So far the mechanisms proposed here have not been plausible because they are often just one person’s pet and rather convoluted theory. Read up thread for several examples of the eclectic mix of parameters deemed necessary for a quiet Sun or a busy Sun to possibly show up on our sensors.

Pamela Gray
Reply to  Pamela Gray
October 19, 2014 6:43 am

Milo, you might be interested in the data base related to TSI and all its wavelengths. The data base is composed of actual top of the atmosphere measurements via satellite and archival measurements at the surface.
http://www.ngdc.noaa.gov/stp/solar/solarirrad.html
And if you don’t trust these sources, you can measure it for yourself at the surface. Just remember to consider that when measuring at the surface, you may not be aware of aerosol veils (or lack thereof) that you cannot see with the naked eye causing an intrinsic sourced decrease (or increase) in TSI or any one particular bandwidth within the total spectrum.
http://www.azom.com/equipment-details.aspx?EquipID=2518

RJ
October 18, 2014 11:58 am

Reading thru the comments here and on this website in general, I conclude that there are so many, many variables that may or may not contribute to the state of the climate, that I find it hard to believe that any scientist worth a damn would try and pin the cause of warming on one single minor constituent gas.

u.k.(us)
Reply to  RJ
October 18, 2014 2:48 pm

It was a politician what did it.

1saveenergy
Reply to  RJ
October 18, 2014 4:03 pm

I disagree (you knew I would) –
Because there are so many, many variables that may or may not contribute to the state of the climate, it’s got to be a lot easier to pin the cause of warming on one single minor constituent gas….& they almost got away with it.
Shame on all us skeptics.

u.k.(us)
Reply to  1saveenergy
October 18, 2014 4:49 pm

Where you been all these years , shame on who ?

Editor
October 18, 2014 4:00 pm

Mario Lento October 18, 2014 at 9:01 am

richard verney October 18, 2014 at 12:14 am distilled the subject matter correctly.

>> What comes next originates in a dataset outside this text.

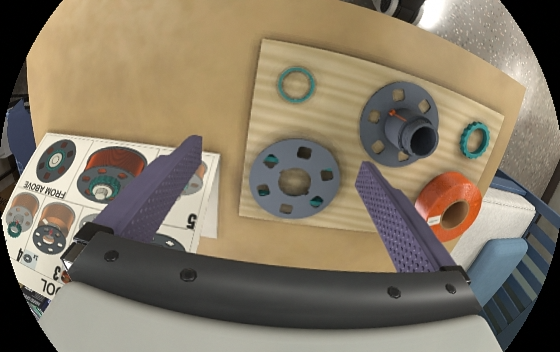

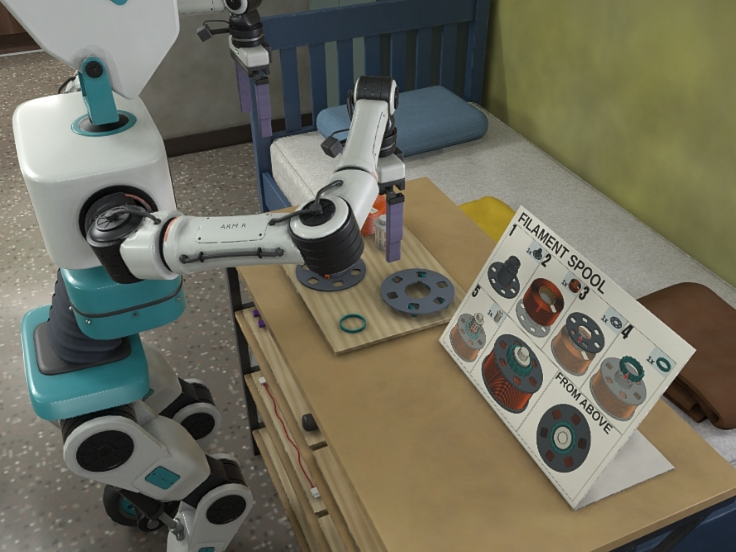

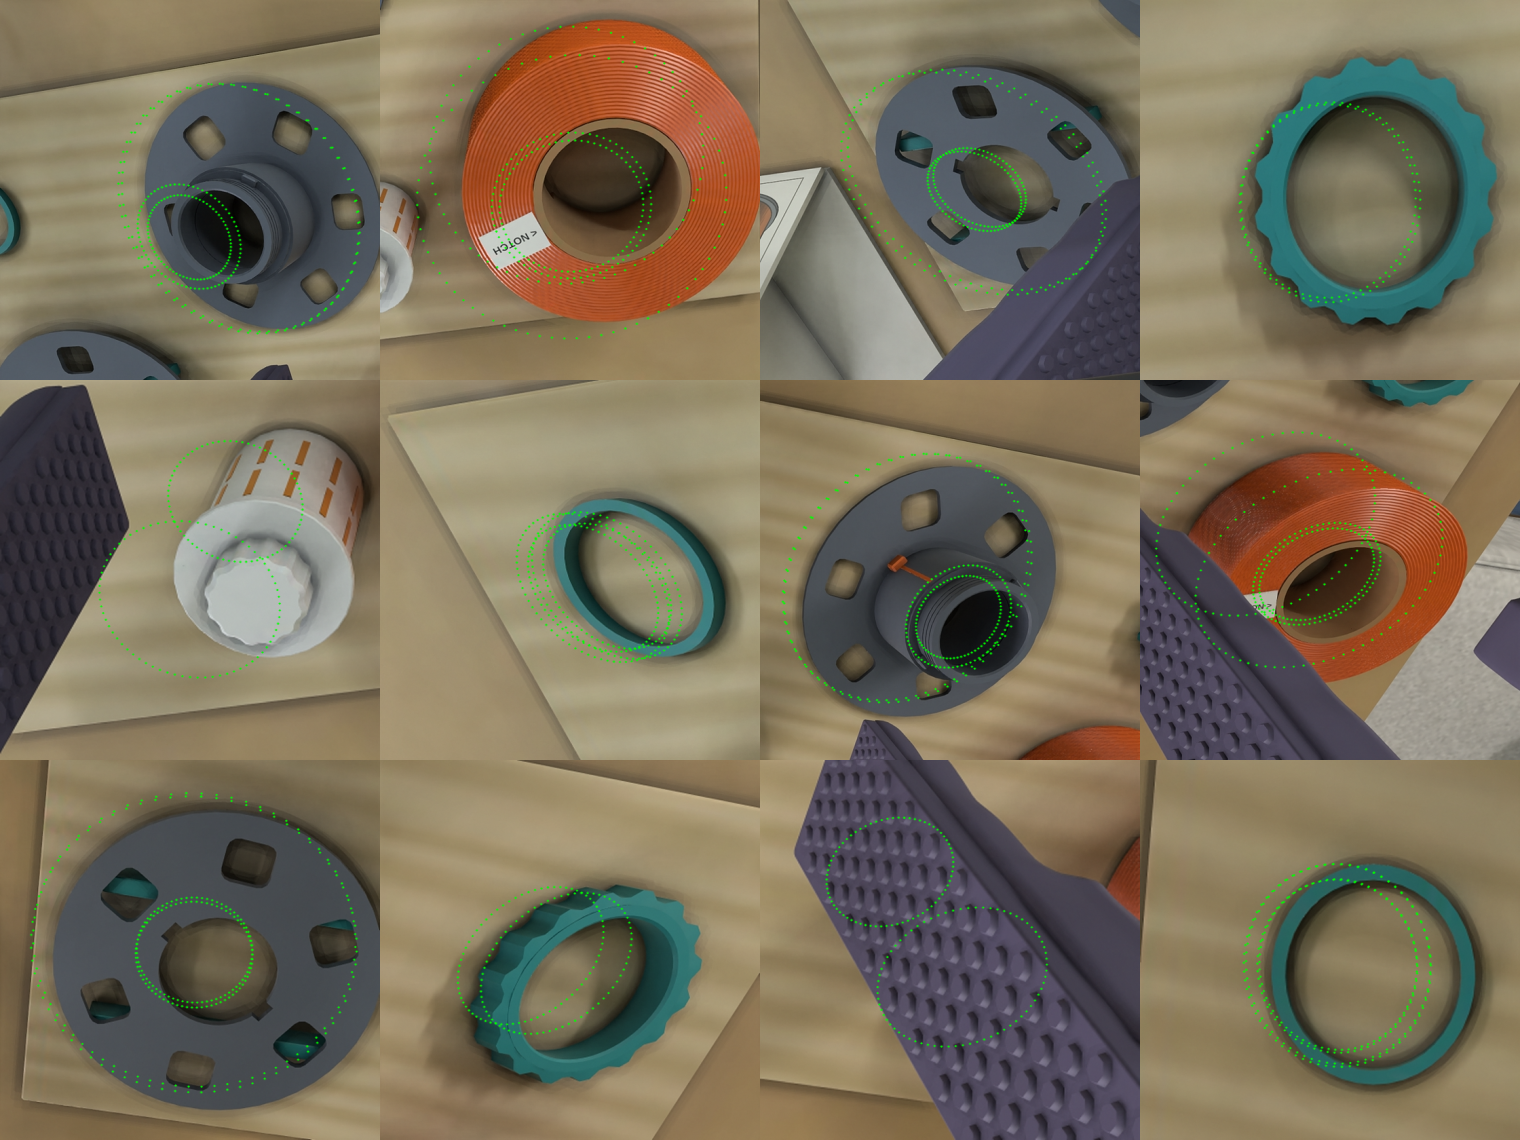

All Richard did was to connect your vague handwaving to John Snow’s vague handwaving. Not impressed.

The “it” is TSI.

Dear heavens, you just claimed you were NOT talking about TSI, but when I asked, you now say you WERE talking about TSI.
Please make up your mind.

The frequencies change substantially (on at least an order of magnitude)

I asked for NUMBERS and FREQUENCIES, first by asking:

As a result, some actual facts to back up your claims would be most welcome.

and then when you replied with more handwaving, I made it very clear, viz:

Thanks for the suggestion, Mario, but I was asking for facts, not suggestions. You know, numbers showing how much and how the frequencies change, and which ones change, that kind of thing.

To date, it appears that neither you, nor Richard Verney, nor John West have any actual facts to back up your handwaving … not uncommon in claims about solar energy.
So please, I invite you to come back with actual data. You know, observational evidence for your claims, showing which frequencies increase and which ones decrease, and by how much. Airily waving your hands and claiming blithely that “the frequencies change substantially” is meaningless. Which frequencies change, and how much do they change?
w.

Reply to  Willis Eschenbach
October 18, 2014 4:21 pm

Willis: Nowhere did I suggest or write that TSI was not relatively constant. So please correct yourself when you write argumentative statements like “Please make up your mind.” It is not constructive Willis; and I don’t knew where I got such a notion.
I also assume you know something about radiation frequencies that change dramatically more than total solar irradiance. Leif and I spent time discussing this on threads. He agrees with this notion. However, he does not see the evidence that it causes change in climate. This is the area of science I think is up for debate.
Here’s a few links I found with 10 seconds of research to show you what you seem to deny.
http://www.ipcc.ch/publications_and_data/ar4/wg1/en/ch2s2-7-1-3.html
http://hockeyschtick.blogspot.com/2013/04/new-paper-finds-large-changes-in-solar.html
The point I made was clear, that there should be more studies in that area of effects caused by changing frequencies of solar output.

Reply to  Mario Lento
October 18, 2014 4:52 pm

Thanks for the links, Mario. According to the first link, the largest change is in the EUV (extreme ultraviolet) … which according to the link makes up about 1% of the TSI.

Approximately 1% of the Sun’s radiant energy is in the UV portion of the spectrum at wavelengths below about 300 nm, which the Earth’s atmosphere absorbs. Although of considerably smaller absolute energy than the total irradiance, solar UV radiation is fractionally more variable by at least an order of magnitude. It contributes significantly to changes in total solar irradiance (15% of the total irradiance cycle; Lean et al., 1997) and creates and modifies the ozone layer, but is not considered as a direct RF because it does not reach the troposphere.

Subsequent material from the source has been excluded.